Brad Young, Executive Director at Altius, said: “Fund managers must be sure their investment thesis is solid as there is less room for mistakes when higher prices are paid.  A good fund manager must be able to make meaningful improvements to portfolio companies and use leverage effectively to balance risk and return. The challenge for limited partners will be identifying those private equity firms that are best poised to outperform in a more expensive and more competitive environment.”
2.     European Buyouts
The challenge for European buyout managers is and will be to find a profitable way to exit the boom year deals.  Altius believes that of the three established exit routes (public markets, trade sales and secondary sales), the IPO market remains largely closed with financing almost certainly not available for financial sponsors to be realistic buyers in a secondary transaction.
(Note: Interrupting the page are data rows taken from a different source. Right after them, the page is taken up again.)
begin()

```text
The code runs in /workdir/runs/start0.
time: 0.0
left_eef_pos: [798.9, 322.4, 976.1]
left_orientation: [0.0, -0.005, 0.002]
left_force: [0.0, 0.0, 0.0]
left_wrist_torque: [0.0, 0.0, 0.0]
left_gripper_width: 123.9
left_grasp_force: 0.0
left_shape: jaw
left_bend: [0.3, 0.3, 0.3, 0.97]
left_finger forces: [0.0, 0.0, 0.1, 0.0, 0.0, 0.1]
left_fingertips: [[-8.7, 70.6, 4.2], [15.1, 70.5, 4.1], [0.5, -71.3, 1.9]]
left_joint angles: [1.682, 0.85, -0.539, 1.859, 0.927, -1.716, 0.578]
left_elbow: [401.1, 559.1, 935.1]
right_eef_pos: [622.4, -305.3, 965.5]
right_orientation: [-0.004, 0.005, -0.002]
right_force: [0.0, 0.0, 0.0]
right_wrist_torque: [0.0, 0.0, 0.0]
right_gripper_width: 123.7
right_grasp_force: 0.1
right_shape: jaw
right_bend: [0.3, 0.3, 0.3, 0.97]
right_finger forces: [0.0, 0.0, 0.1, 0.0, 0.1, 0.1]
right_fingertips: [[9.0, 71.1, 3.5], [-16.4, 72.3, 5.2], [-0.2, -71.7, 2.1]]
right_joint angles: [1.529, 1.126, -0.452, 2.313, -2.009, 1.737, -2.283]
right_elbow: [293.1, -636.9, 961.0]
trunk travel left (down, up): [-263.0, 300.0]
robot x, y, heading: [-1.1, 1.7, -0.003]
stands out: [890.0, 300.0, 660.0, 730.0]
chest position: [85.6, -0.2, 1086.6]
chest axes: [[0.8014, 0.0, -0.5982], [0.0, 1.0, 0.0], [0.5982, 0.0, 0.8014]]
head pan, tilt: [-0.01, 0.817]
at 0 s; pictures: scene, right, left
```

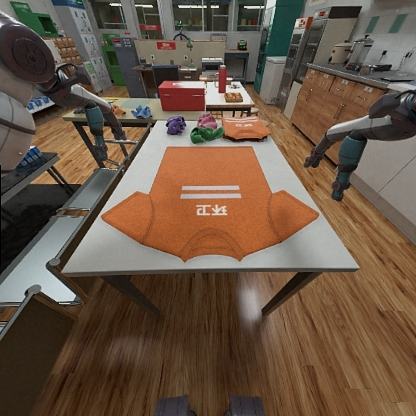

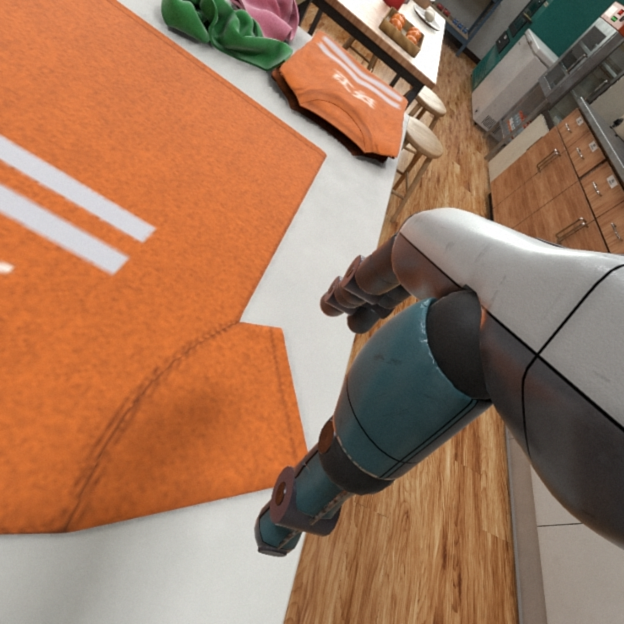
Indeed a full trade sale of one of these large businesses is theoretically possible but problematic given the current economic environment in Europe and with vendors wanting to receive cash rather than paper.
Charles Magnay, Partner at Altius, commented: “In many cases the clock has reached the five year mark and is very definitely ticking. GPs have been forced to become increasingly innovative in seeking liquidity and, thankfully for the asset class, have been successful in this regard in a number of cases.  They have looked for ready sources of capital and found them amongst sovereign wealth funds and public market fund managers willing to bridge the pre-IPO gap – often corporates from Asia.”
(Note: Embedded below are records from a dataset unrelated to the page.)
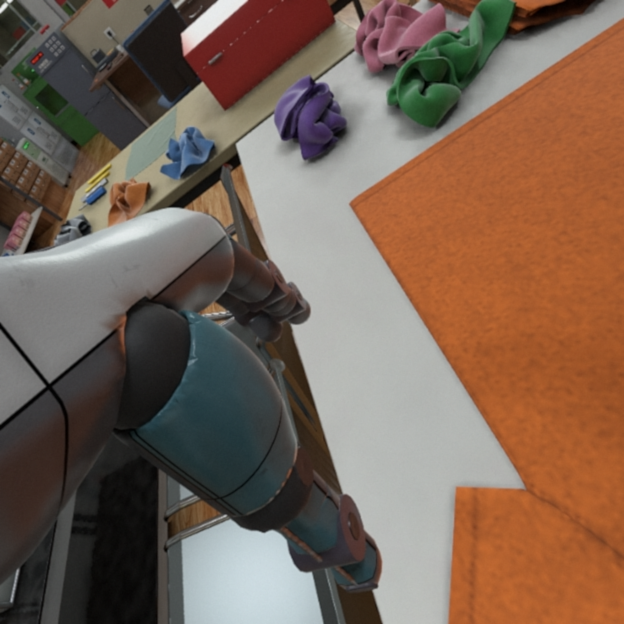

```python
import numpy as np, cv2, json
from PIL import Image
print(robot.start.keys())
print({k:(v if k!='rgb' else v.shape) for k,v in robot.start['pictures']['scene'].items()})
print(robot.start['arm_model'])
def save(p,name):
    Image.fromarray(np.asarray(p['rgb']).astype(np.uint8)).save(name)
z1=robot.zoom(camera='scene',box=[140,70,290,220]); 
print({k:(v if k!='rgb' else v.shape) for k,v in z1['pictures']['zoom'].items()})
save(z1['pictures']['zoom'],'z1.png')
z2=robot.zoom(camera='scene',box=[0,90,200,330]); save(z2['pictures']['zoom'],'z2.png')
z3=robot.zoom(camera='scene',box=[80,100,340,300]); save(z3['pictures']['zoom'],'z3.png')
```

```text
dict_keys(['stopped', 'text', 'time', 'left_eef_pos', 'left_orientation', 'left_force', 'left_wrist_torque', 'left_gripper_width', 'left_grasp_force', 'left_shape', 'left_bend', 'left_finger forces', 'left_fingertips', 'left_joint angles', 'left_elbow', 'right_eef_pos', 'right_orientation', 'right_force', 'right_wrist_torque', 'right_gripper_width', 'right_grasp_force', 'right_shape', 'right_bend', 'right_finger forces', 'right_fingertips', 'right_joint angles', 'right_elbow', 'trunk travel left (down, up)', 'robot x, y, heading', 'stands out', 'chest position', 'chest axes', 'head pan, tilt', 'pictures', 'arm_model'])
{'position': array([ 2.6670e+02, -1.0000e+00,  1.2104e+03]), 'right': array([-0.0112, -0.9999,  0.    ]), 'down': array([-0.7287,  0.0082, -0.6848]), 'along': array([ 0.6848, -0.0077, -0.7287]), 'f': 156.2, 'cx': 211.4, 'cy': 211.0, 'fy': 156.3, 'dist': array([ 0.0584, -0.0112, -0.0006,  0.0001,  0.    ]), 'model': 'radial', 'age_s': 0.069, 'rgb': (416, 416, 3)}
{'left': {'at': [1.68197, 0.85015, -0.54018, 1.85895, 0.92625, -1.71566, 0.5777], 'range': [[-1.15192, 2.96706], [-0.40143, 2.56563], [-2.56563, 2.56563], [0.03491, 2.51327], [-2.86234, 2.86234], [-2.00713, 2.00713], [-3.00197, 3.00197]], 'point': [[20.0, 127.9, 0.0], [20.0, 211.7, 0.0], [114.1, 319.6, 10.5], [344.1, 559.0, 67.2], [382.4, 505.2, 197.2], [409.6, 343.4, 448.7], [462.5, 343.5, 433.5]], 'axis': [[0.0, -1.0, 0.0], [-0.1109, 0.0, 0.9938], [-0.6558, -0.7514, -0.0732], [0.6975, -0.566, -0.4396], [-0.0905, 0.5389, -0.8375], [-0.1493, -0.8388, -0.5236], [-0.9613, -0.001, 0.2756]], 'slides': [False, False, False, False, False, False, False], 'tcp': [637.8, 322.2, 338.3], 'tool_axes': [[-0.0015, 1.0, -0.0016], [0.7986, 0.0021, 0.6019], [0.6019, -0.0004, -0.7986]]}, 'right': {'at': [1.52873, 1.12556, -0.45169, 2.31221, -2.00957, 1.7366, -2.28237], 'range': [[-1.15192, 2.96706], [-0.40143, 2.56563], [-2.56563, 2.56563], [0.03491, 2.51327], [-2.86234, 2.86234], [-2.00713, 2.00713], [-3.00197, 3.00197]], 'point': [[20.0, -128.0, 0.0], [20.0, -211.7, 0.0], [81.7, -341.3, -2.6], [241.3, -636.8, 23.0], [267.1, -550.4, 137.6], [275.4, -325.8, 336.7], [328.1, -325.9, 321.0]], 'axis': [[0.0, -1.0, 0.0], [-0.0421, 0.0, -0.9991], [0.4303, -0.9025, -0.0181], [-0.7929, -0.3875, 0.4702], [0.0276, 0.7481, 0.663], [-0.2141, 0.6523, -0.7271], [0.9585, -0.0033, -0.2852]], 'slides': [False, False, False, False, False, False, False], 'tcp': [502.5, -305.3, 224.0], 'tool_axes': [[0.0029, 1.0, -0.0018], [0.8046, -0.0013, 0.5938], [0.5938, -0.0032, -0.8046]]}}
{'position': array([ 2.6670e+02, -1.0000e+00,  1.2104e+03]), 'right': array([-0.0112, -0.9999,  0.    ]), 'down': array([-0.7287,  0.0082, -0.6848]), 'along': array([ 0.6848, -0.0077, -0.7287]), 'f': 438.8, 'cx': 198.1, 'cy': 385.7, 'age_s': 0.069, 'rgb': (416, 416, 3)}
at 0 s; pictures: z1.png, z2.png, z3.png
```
Altius also believes that there are remaining assets which, for a variety of reasons, have either not found the right buyer or are not yet ready to be moved on, perhaps needing more time for further deleveraging.  However the majority of high quality and strategic businesses are saleable even in an environment where the public markets are effectively closed.
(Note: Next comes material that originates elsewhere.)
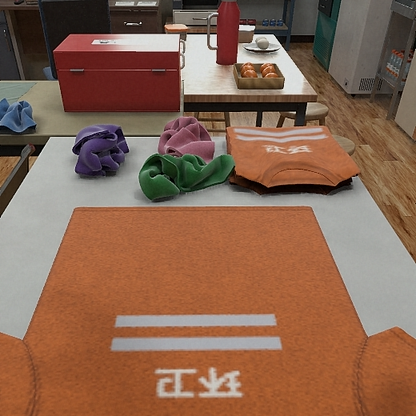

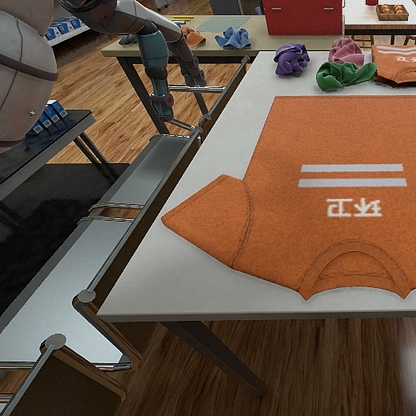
Charles Magnay said: “We applaud GPs for their ingenuity in tapping these alternative buyers and believe that, just as the secondary market has improved the exit options for the lower mid-market, so this development will open up a broader range of strategic options at the larger end of the buyout market for years to come.”
3.     Secondary Market
Altius believes the challenge for the secondary market will be to find attractive opportunities in an increasingly transparent and crowded market.  In the first three quarters of 2012, an aggregate of $15.7 billion was raised, which is on track to challenge the record fundraising amount achieved in 2009.  However Altius believes that an inflow of large amounts of capital into a segment can often create issues.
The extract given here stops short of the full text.